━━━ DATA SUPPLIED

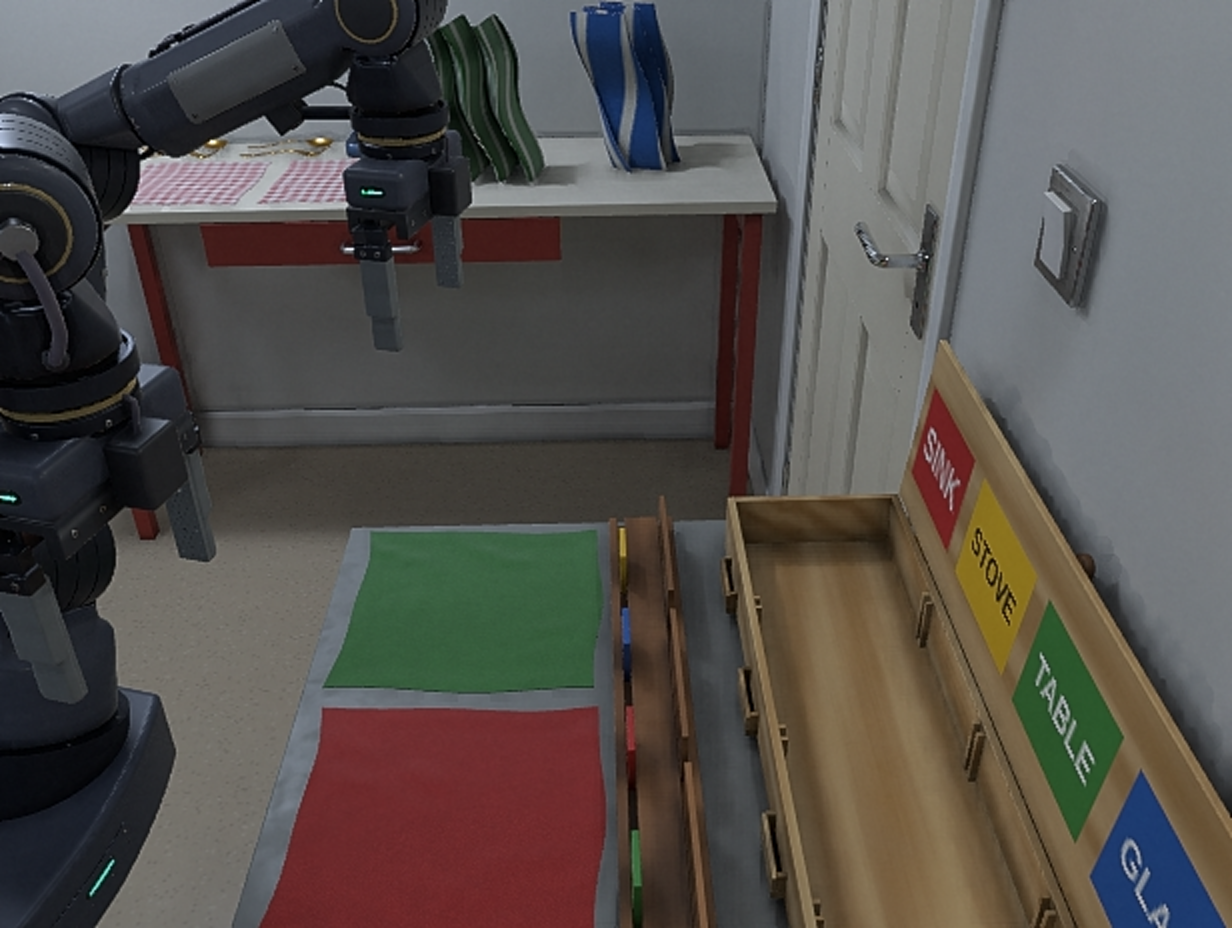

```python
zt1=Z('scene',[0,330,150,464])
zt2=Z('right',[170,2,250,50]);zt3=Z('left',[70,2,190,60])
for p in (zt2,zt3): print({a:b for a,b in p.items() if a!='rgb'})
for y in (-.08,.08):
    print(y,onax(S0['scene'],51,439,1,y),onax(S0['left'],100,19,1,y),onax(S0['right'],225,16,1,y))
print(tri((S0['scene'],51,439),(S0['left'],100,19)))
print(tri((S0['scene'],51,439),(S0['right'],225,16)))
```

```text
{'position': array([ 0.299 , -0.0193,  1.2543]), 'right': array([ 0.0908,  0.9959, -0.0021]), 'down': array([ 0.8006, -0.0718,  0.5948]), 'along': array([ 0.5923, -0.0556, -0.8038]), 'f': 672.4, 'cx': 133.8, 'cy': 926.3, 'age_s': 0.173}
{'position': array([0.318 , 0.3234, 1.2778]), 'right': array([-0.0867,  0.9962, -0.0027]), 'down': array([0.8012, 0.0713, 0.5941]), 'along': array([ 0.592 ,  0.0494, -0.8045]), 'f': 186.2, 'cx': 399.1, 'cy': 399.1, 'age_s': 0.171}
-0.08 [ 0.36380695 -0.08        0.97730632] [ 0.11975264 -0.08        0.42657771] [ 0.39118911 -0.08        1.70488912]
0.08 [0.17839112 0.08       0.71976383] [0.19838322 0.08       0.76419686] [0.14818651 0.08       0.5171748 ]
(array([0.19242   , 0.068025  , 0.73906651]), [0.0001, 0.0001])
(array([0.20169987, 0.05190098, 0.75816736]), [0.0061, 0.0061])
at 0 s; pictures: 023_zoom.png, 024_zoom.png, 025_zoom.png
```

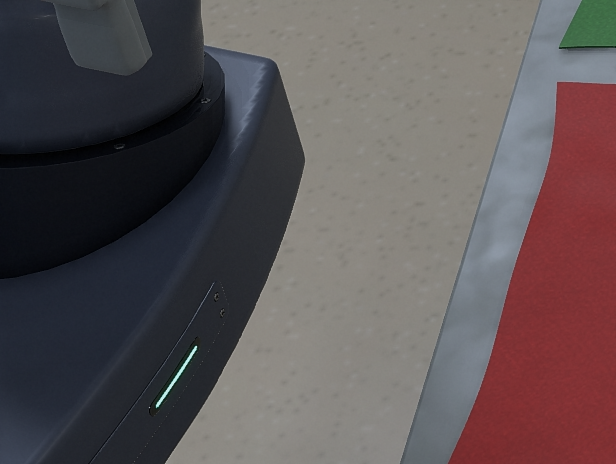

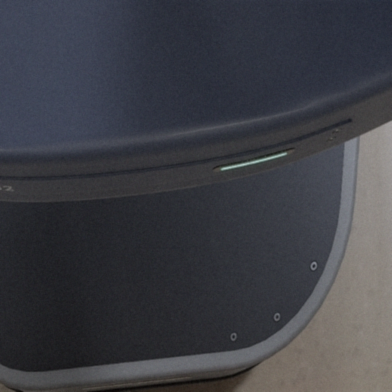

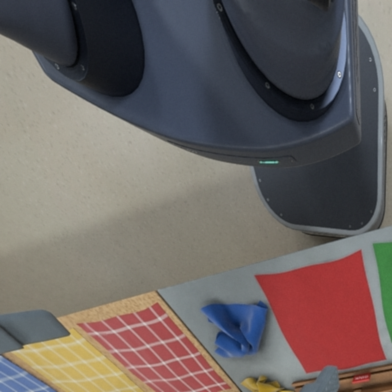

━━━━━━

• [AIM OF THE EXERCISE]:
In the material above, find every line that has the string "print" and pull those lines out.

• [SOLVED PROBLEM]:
for p in (zt2,zt3): print({a:b for a,b in p.items() if a!='rgb'})
    print(y,onax(S0['scene'],51,439,1,y),onax(S0['left'],100,19,1,y),onax(S0['right'],225,16,1,y))
print(tri((S0['scene'],51,439),(S0['left'],100,19)))
print(tri((S0['scene'],51,439),(S0['right'],225,16)))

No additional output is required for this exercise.